One study in the US, UK and Australia shows this trend, and how digital contracts can be improved beyond mere modernization.

As the world migrates to hybrid working environments and all-digital workflows, digital agreements and contracts are set to become more common.

In a survey of 1,400 enterprise workers across the US, the UK and Australia to study how digital signing of documents is expected to evolve, Adobe has discovered three factors worth watching. 

  1. 56% of enterprise employees found that the digital agreements they managed at work were “much more secure” than physical agreements. With a higher demand for documents on the cloud as organizations collaborate online, the respondents were inclined to utilize digital document management software and systems that aligned with their security and compliance standards.
  2. Pandemic-driven need for digital signing  
    In the current pandemic era, a high percentage of enterprise employees in the survey needed or preferred to sign agreements digitally, including job-related agreements (65%) and personal documents like child-care agreements (64%) or paperwork for medical consultations (63%).

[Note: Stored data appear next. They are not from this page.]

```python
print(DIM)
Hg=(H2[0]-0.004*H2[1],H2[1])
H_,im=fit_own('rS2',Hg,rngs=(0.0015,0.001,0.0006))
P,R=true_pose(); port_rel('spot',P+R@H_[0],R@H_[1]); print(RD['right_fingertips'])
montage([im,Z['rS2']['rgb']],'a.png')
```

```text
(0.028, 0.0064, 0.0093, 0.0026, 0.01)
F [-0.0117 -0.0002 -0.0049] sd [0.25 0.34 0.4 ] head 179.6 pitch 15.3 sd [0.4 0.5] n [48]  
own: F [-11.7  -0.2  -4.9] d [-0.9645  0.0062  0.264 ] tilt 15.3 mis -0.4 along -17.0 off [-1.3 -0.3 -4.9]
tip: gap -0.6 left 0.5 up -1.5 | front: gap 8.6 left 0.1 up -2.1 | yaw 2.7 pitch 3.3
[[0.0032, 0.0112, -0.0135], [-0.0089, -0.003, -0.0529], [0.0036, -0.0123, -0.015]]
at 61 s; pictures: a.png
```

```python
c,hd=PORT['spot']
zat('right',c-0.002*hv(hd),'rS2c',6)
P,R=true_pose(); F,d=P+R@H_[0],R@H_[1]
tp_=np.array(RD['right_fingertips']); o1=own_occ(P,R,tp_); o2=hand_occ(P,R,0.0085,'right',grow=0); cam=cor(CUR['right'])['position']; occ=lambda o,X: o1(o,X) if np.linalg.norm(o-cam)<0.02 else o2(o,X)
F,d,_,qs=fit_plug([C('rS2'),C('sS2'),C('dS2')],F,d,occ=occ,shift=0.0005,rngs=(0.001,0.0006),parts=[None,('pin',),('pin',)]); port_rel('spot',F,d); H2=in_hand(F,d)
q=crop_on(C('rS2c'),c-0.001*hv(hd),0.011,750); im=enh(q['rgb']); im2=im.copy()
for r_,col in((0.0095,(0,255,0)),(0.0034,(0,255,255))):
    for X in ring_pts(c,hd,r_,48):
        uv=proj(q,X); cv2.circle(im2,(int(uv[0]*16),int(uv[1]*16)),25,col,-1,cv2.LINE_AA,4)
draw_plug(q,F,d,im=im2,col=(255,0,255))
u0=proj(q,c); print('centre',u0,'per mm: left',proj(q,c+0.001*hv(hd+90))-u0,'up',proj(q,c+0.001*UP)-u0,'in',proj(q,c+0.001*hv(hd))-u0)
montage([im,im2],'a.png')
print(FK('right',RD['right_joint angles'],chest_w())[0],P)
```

    This signals a shift to digital documents and signatures as organizations adapt to new realities of the workplace.
  3. Gender-specific trends towards digital signing
    Male enterprise employees in the survey were more likely than women to be a necessary signatory for a document (88% vs 82%), or more likely to be the final signatory for a document or agreement to be approved or completed (75% vs 61%).Enterprise employees in the survey indicated sending out an average of three follow ups, and the agreements took nearly eight days from start to finish. Women enterprise employees in the survey reported spending an average of 27 more minutes than men to secure signatures.

The survey suggests that organizations can take modernization one step further beyond technology—by using culturally-sensitive phrases and offering more flexible options for signees, to increase inclusivity and diversity.